Vous pouvez atténuer ça. Utilisez --in-place pour éviter de copier l’arbre source pour chaque mutant. Utilisez --file ou --exclude pour cibler des modules spécifiques. Lancez le mutation testing en nocturne ou hebdomadairement, pas à chaque push.

Ce que cargo-mutants manque

Aucun outil de mutation testing n’attrape tout. cargo-mutants a des limitations spécifiques que vous devriez connaître.

Il ne mute pas les expansions de macros. Si votre logique critique vit à l’intérieur d’une macro, l’outil voit l’invocation, pas le code généré.

Il ne comprend pas l’équivalence sémantique. Certains mutants produisent un comportement différent mais toujours correct pour toutes les entrées valides. Un + 0 redondant pourrait survivre parce que les tests ne le vérifient pas, même si la mutation n’est pas un vrai bug. Vous devez trier ça manuellement.

Quand le mutation testing vaut le coût

Vous n’avez pas besoin de lancer cargo mutants à chaque commit. Vous en avez besoin quand votre suite de tests est assez grande pour que vous ne fassiez plus confiance à vos propres assertions.

Lancez-le quand un module critique a une forte couverture mais que vous avez quand même livré des bugs, ou quand un refactor a changé la logique de manière subtile et que vous voulez être sûr que les assertions sont solides.

Ne le lancez pas quand votre suite de tests est déjà flaky ou que vos temps de compilation sont le bottleneck dont tout le monde se plaint.

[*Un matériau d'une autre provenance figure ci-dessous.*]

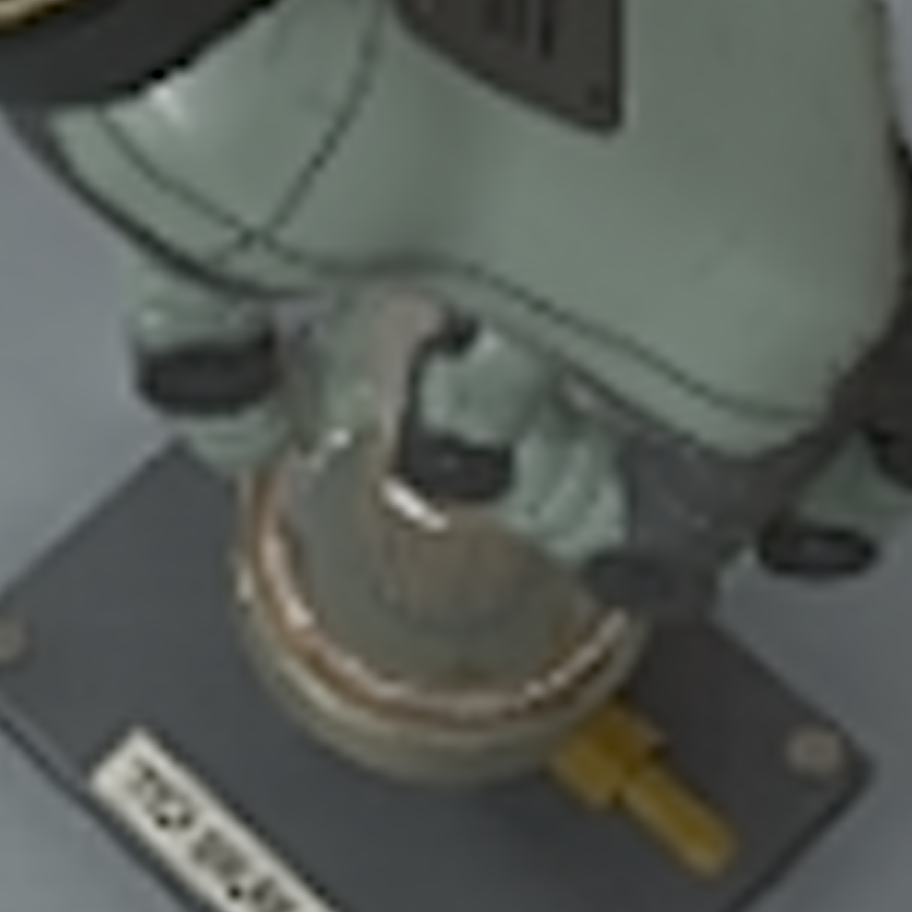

Réglez les fondamentaux d’abord.

L’ajouter à la CI sans casser le pipeline

La configuration pratique est un job planifié, pas une gate sur chaque pull request.

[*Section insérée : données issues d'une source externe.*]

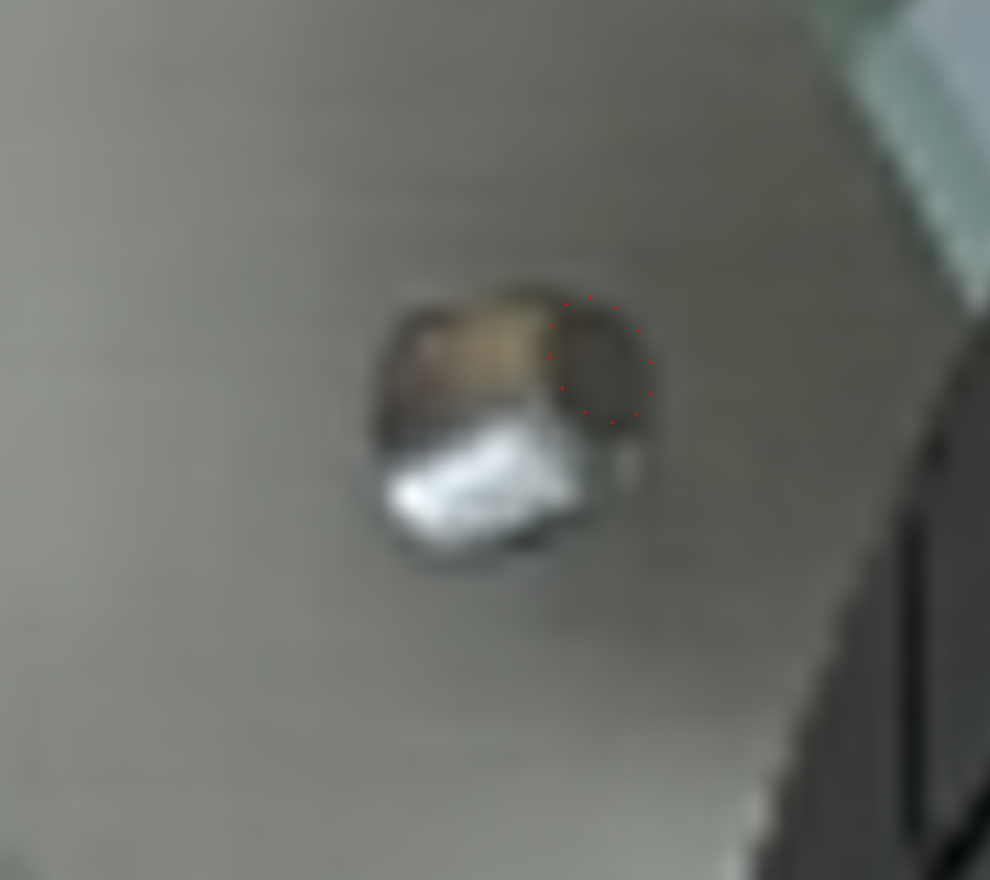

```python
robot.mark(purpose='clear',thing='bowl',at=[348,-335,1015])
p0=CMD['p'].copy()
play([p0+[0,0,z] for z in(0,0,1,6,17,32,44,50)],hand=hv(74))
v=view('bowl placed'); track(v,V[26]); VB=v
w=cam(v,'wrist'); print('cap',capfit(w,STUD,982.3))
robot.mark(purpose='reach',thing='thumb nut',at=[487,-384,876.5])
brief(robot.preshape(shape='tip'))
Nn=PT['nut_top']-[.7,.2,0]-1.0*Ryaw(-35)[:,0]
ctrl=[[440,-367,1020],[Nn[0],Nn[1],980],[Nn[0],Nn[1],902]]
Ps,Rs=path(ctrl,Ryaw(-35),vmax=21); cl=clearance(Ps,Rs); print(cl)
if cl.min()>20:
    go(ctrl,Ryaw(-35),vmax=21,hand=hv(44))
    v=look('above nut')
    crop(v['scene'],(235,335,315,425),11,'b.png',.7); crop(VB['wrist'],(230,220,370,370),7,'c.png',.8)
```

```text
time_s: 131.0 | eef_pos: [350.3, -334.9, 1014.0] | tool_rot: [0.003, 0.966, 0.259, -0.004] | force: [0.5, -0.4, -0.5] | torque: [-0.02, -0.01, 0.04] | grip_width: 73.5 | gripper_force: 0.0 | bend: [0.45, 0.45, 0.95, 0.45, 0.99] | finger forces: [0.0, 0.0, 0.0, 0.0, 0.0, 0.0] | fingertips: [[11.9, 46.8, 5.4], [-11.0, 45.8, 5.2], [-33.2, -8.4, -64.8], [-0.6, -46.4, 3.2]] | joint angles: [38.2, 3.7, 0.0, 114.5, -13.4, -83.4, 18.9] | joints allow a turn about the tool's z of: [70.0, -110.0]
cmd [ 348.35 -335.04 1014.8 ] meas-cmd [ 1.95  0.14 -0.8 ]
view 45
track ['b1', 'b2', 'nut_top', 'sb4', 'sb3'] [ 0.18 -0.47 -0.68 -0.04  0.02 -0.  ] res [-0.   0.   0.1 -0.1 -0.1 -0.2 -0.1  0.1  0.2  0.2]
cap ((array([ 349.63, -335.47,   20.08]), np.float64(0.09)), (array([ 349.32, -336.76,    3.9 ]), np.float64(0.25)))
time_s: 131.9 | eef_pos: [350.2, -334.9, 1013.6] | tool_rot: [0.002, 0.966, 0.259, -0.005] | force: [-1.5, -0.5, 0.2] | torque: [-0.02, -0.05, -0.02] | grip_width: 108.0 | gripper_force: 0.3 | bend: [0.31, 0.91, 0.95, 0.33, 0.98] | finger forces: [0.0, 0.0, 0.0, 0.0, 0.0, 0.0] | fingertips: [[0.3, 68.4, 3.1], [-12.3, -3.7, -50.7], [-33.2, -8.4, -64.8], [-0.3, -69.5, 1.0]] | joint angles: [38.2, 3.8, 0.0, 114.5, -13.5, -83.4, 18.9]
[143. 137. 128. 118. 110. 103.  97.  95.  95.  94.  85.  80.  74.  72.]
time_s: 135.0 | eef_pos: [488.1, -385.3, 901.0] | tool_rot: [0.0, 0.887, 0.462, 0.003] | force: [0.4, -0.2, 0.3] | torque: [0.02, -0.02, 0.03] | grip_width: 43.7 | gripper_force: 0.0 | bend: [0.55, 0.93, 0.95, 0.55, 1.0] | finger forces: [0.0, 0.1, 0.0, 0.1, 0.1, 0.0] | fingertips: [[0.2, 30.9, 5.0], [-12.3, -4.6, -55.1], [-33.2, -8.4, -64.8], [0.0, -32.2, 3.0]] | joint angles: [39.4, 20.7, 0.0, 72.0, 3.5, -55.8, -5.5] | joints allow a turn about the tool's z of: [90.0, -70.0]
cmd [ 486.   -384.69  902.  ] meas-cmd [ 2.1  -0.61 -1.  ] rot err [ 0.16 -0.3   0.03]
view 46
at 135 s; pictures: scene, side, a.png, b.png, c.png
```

Voici un workflow GitHub Actions qui s’exécute chaque semaine :

name: Mutation Testing

on:
  schedule:
    - cron: "0 3 * * 1"
  workflow_dispatch:

jobs:
  mutants:
    runs-on: ubuntu-latest
    steps:
      - uses: actions/checkout@v4
      - uses: dtolnay/rust-toolchain@stable
      - uses: Swatinem/rust-cache@v2
      - name: Install cargo-mutants
        run: cargo install cargo-mutants
      - name: Run mutation testing
        run: cargo mutants --in-place
      - name: Upload report
        if: always()
        uses: actions/upload-artifact@v4
        with:
          name: mutants-report
          path: mutants.out/

Le flag --in-place garde l’utilisation disque raisonnable. rust-cache réduit le temps de build initial. Le déclencheur planifié évite de bloquer les développeurs. Uploadez le rapport en artifact pour pouvoir examiner les mutants survivants sans scroller dans les logs CI.

Commencez par un seul module

Vous n’avez pas besoin de muter toute votre codebase. Choisissez un module avec une logique métier critique et un historique de bugs. Lancez cargo mutants --file src/pricing.rs. Lisez le rapport. Corrigez le test le plus faible.

Le premier run est toujours le pire. Vous trouverez des tests qui exécutent le code mais n’assertent rien. Vous trouverez des branches couvertes par des tests qui ne vérifient pas le résultat de la branche. Vous vous demanderez comment ces tests ont pu vous sembler adéquats.

C’est le but. Le mutation testing ne trouve pas de bugs dans votre code. Il trouve des bugs dans vos tests. En Rust, où le compilateur attrape déjà les erreurs évidentes, c’est exactement la boucle de feedback dont vous avez besoin.


Questions fréquemment posées

Qu’est-ce que le mutation testing ?

Le mutation testing évalue votre suite de tests en introduisant de petits bugs délibérés dans votre code source. Si vos tests échouent, le mutant est “tué”. Si vos tests passent, le mutant “survit” et vous avez un trou.

En quoi le mutation testing diffère-t-il de la couverture de code ?

La couverture mesure quelles lignes ont été exécutées. Le mutation testing mesure si vos tests détecteraient une mauvaise sortie de ces lignes. Un test peut avoir 100 % de couverture et attraper zéro mutant.

Le mutation testing est-il lent pour tous les projets Rust ?

Le coût scale avec le temps de compilation et le nombre de tests. Les petites bibliothèques peuvent finir en quelques minutes. Les gros projets workspace prennent significativement plus longtemps. Utilisez --file et --exclude pour scoper les runs à des modules spécifiques.

Puis-je ignorer les mutants faux positifs ?

Oui. cargo-mutants supporte un fichier de configuration mutants.toml pour exclure des fichiers, des fonctions, ou des types de mutation spécifiques. Utilisez ça avec parcimonie pour ne pas masquer de vrais trous dans vos tests.